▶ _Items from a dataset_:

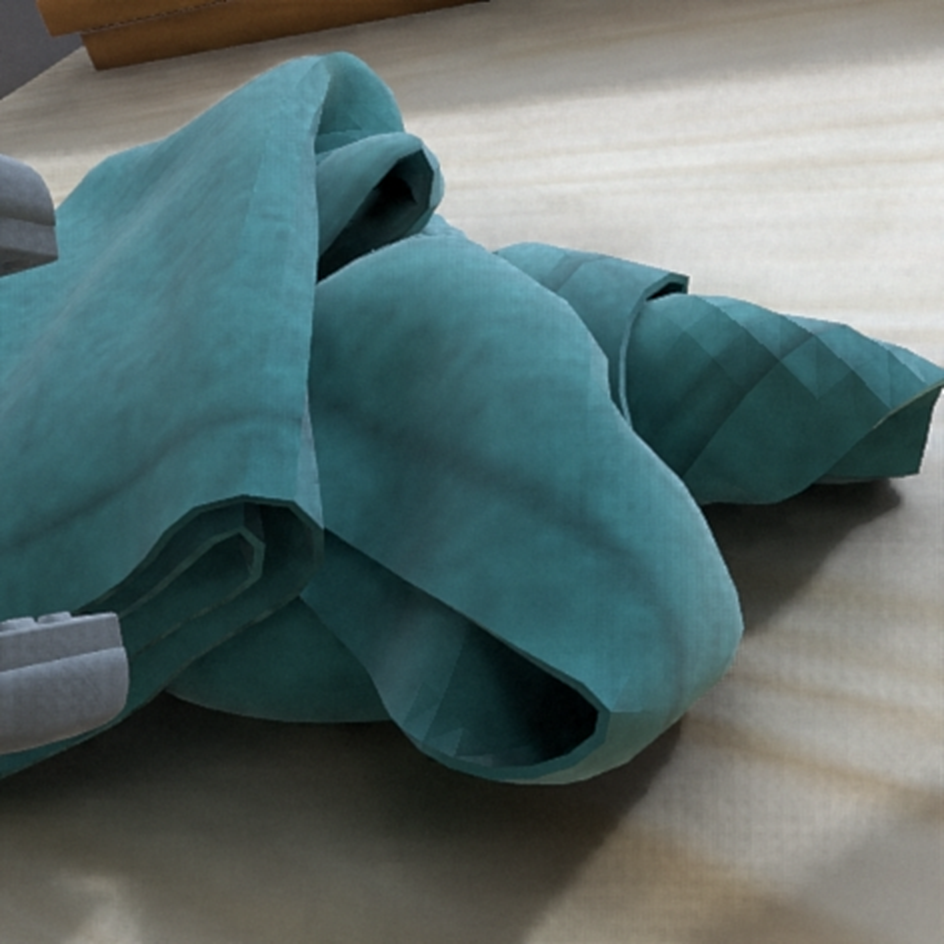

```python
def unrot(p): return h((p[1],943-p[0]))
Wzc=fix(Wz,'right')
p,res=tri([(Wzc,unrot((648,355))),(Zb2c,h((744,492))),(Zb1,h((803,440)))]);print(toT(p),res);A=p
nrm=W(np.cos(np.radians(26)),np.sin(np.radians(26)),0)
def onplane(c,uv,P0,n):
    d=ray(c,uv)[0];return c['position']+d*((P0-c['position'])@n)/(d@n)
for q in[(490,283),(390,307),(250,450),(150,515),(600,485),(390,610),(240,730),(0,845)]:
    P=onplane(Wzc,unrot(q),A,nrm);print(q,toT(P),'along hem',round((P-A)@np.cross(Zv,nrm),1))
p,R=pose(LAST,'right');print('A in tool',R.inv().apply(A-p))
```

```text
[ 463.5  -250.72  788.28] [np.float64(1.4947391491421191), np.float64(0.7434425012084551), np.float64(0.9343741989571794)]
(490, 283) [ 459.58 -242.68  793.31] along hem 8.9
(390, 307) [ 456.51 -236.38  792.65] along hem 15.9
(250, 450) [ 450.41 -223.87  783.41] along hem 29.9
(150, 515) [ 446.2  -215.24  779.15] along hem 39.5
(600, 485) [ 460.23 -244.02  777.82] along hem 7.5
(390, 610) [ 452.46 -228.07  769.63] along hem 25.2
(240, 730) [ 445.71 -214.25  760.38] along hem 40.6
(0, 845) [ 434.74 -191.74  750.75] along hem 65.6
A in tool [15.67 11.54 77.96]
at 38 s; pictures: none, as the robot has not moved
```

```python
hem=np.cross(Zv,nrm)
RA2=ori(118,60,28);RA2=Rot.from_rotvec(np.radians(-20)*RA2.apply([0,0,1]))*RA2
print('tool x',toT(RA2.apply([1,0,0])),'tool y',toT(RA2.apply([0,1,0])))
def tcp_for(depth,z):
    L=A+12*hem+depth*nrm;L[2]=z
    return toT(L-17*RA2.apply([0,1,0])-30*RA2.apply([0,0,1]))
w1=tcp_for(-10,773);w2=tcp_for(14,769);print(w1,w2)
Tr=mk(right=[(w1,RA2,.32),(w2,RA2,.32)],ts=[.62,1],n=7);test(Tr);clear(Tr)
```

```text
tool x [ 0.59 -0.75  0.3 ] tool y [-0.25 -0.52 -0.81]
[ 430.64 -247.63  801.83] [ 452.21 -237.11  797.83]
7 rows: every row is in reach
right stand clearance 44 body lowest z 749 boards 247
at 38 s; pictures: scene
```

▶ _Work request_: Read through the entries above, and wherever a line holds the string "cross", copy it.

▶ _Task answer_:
    P=onplane(Wzc,unrot(q),A,nrm);print(q,toT(P),'along hem',round((P-A)@np.cross(Zv,nrm),1))
hem=np.cross(Zv,nrm)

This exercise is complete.